青藏高原近似平坦的地表下方，地壳厚度有着剧烈的横向变化，据此人们推测高原上地壳与下地壳解耦，深浅动力学过程存在明显差异，例如高原中南部的南北向裂谷和共轭走滑被认为是高原上地壳垮塌的表现。然而，南北向裂谷中幔源物质的发现暗示高原东西向拉张可能涉及到下地壳甚至整个岩石圈。而地壳厚度与地表构造的对应关系是解决该问题的关键线索。目前，青藏高原地壳厚度研究受限于巨厚地壳对地震波的吸收衰减、下地壳高速和壳幔过渡带的复杂性、以及资料匮乏。虚拟震源地震测深方法利用远震SsPmp震相在莫霍面全反射能量大的特点，可避免地震波衰减和结构复杂性的影响，适合于高原的地壳厚度探测。本申请拟将瞬时相位分析和二维远震到时空间变化引入该方法，使用学科组在班公湖-怒江缝合带两侧布设的二维宽频带台网远震波形数据，探测高原中部共轭走滑拉张区下方地壳厚度的横向变化，为高原中部东向挤出的动力学研究提供深部约束。
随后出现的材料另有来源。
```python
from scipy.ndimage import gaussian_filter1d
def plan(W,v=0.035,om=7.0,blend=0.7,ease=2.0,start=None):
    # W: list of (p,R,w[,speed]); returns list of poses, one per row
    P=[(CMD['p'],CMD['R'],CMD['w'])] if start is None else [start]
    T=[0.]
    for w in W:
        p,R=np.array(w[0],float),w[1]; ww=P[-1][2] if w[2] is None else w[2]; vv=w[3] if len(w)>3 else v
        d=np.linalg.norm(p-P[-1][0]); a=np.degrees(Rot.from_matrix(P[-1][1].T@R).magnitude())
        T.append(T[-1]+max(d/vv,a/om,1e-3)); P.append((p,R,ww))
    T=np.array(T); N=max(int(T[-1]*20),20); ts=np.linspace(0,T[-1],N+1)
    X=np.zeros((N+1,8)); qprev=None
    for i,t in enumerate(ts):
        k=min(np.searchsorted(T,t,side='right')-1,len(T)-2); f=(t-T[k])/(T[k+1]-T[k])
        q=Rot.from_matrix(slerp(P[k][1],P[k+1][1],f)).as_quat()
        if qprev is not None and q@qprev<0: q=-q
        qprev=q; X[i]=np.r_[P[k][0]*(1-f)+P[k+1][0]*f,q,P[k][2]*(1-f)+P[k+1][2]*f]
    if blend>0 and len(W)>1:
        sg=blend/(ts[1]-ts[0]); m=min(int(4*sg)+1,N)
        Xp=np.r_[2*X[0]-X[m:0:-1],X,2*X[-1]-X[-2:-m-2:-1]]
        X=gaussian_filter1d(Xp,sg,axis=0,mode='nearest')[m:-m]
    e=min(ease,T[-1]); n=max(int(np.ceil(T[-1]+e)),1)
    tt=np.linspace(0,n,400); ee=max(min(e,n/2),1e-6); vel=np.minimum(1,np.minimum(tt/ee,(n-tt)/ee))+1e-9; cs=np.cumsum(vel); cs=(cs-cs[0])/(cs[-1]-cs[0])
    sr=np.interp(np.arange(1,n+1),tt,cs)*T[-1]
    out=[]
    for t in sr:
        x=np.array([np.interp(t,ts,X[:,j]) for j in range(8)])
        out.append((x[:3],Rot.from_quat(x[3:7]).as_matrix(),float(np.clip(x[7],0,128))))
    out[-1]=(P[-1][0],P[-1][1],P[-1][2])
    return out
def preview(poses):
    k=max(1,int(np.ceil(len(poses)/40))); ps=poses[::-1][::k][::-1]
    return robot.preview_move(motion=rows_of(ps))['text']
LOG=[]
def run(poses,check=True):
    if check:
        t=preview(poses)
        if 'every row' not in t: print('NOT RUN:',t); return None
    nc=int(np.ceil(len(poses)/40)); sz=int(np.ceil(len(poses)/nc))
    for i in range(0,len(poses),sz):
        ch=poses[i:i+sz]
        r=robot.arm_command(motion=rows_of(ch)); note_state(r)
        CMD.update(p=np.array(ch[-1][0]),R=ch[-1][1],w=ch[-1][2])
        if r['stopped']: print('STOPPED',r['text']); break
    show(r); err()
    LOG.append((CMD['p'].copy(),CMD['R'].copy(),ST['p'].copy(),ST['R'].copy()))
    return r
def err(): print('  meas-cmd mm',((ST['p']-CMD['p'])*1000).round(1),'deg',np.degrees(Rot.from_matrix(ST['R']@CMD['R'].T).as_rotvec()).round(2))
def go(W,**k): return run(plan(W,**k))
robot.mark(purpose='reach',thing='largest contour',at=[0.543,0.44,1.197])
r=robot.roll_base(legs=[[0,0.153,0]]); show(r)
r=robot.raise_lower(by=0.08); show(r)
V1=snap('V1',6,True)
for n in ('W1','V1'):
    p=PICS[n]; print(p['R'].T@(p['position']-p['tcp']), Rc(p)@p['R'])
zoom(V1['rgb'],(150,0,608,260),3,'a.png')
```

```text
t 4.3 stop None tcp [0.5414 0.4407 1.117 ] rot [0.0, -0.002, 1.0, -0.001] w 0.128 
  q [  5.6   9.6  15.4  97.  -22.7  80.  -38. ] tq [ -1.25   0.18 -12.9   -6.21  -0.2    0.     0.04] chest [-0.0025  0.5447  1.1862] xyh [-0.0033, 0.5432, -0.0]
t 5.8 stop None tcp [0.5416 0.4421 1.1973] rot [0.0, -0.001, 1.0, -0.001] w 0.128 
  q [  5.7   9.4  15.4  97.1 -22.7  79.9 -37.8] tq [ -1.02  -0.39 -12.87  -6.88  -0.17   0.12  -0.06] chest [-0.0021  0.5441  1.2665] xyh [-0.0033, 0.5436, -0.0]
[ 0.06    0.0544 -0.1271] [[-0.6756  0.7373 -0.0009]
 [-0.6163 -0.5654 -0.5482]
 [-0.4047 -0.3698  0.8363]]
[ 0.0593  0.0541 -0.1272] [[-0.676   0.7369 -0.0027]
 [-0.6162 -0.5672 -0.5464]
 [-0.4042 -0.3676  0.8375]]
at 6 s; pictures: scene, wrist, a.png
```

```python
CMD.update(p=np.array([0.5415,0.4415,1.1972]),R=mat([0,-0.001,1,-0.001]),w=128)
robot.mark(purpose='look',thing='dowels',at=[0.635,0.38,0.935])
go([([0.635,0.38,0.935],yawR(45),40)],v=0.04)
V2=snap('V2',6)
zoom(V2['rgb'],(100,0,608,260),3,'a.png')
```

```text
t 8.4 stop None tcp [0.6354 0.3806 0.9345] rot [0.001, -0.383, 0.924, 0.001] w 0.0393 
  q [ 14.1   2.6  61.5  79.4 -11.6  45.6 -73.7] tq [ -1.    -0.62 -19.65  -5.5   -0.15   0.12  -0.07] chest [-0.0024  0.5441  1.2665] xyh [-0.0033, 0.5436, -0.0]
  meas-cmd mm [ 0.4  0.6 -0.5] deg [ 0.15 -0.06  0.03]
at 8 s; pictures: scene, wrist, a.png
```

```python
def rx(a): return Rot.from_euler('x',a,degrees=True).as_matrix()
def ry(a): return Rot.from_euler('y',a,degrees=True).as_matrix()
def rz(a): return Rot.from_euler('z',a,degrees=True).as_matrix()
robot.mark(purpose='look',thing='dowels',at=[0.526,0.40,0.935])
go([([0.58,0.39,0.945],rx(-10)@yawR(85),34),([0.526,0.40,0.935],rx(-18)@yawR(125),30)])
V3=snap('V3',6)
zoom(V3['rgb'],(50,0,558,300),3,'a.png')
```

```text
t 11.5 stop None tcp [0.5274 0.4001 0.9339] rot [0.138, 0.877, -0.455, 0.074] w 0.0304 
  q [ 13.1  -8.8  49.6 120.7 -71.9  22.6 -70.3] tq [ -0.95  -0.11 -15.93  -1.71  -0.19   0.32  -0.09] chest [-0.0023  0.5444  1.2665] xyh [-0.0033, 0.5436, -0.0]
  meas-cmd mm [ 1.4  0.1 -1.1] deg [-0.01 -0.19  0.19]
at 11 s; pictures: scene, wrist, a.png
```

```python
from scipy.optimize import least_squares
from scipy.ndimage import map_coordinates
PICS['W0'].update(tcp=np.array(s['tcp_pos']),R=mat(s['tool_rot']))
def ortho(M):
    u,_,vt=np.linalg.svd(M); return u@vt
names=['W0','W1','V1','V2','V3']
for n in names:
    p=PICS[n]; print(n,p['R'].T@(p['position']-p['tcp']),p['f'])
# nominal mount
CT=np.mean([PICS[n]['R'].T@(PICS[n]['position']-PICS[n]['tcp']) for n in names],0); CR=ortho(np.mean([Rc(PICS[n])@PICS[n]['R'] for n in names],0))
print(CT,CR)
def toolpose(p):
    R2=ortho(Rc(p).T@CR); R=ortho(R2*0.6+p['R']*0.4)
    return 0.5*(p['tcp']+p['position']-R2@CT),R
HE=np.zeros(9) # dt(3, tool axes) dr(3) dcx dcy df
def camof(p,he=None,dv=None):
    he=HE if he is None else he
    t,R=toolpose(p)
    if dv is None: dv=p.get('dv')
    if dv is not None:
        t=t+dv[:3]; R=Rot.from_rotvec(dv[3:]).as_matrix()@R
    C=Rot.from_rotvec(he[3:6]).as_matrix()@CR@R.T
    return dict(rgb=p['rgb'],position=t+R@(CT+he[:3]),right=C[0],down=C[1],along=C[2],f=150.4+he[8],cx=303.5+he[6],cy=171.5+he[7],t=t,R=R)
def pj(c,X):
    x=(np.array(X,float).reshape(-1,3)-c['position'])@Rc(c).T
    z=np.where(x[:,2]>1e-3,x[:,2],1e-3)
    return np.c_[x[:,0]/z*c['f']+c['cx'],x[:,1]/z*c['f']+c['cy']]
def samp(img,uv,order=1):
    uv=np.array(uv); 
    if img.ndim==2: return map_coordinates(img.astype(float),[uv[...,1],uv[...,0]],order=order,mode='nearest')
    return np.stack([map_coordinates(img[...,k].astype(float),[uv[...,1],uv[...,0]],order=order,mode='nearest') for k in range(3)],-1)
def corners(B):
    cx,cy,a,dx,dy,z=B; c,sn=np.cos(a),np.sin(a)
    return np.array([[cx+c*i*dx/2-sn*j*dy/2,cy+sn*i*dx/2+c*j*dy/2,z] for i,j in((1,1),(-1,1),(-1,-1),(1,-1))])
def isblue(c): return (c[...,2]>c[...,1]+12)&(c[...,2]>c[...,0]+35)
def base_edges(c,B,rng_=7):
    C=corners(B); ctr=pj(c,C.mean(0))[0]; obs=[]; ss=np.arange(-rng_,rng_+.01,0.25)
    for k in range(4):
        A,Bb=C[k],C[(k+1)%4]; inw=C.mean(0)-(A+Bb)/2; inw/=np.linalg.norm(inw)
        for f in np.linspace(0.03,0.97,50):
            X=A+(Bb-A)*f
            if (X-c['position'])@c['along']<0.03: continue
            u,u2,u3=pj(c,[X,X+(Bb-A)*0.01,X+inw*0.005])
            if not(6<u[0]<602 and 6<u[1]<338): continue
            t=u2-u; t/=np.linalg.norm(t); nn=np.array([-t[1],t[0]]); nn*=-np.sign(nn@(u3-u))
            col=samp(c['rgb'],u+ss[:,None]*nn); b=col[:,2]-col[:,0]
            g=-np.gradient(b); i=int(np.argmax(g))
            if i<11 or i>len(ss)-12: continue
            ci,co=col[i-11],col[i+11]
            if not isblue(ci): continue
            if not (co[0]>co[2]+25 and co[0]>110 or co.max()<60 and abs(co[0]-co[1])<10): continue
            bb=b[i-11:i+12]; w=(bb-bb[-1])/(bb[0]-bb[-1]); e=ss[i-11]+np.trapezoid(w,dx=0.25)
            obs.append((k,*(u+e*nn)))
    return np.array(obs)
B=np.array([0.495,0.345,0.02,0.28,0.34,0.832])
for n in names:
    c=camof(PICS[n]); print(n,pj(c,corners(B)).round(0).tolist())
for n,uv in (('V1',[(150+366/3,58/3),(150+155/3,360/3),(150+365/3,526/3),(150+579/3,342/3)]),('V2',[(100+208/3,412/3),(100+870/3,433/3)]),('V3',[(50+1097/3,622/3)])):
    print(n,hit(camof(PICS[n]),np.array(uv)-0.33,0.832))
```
新生代以来，印度与欧亚大陆之间的陆-陆碰撞和后期的持续挤压形成了现今世界上规模最大、海拔最高的青藏高原。青藏高原中部是受印度岩石圈作用的直接区域，南北向持续挤压作用下，青藏高原中部发生东西向拉张。近似平坦的地表下方，青藏高原地壳厚度有着剧烈的横向变化，据此人们推测高原上地壳与下地壳解耦，深浅动力学过程存在明显差异。然而，南北向裂谷中幔源物质的发现暗示高原东西向拉张可能涉及到下地壳甚至整个岩石圈。深部结构与地表构造的对应关系是解决该问题的关键线索。.由于巨厚地壳的吸收衰减、壳幔过渡带的复杂性以及资料匮乏等因素，青藏高原及其周缘的地壳厚度仍然存在争议。虚拟震源地震测深方法利用远震SsPmp震相在莫霍面全反射能量大的特点，可避免地震波衰减和结构复杂性的影响，适合于高原地区的地壳厚度探测。本研究将瞬时相位分析引入该方法，并首先应用在位于青藏高原东南缘的峨眉山大火成岩省地区，获得了峨眉山大火成岩省内带的巨厚地壳厚度。通过与接收函数、深地震测深结果的对比，以及射线参数的约束，可以估算峨眉山大火成岩省内带高速下地壳的规模与全球典型大火成岩省的规模相符。.为了探测高原中部拉张区下方地壳厚度的横向变化，为其东向挤出的动力学研究提供深部约束，我们对学科组在班公湖-怒江缝合带两侧布设的二维宽频带台阵（SANDWICH）远震波形数据进行了处理并获得了青藏高原中部地壳厚度横向变化。结果显示，地壳厚度的变化与裂谷及走滑断层的分布有一定的相关性，但由于高原深部地震波速度结构横向变化较大，结果仍需进一步处理。.前人研究认为：青藏高原中部发育的南北向裂谷可能与印度俯冲板片的撕裂有关，但仍缺乏印度板片撕裂的直接证据。本研究利用SANDWICH台阵记录的远震波形数据，提取S波接收函数对青藏高原下方的岩石圈底界面的形态进行共转换点叠加成像，结果显示：印度岩石圈俯冲板片底界面在亚东-谷露裂谷下方发生了明显的错断，为印度板片撕裂提供直接证据。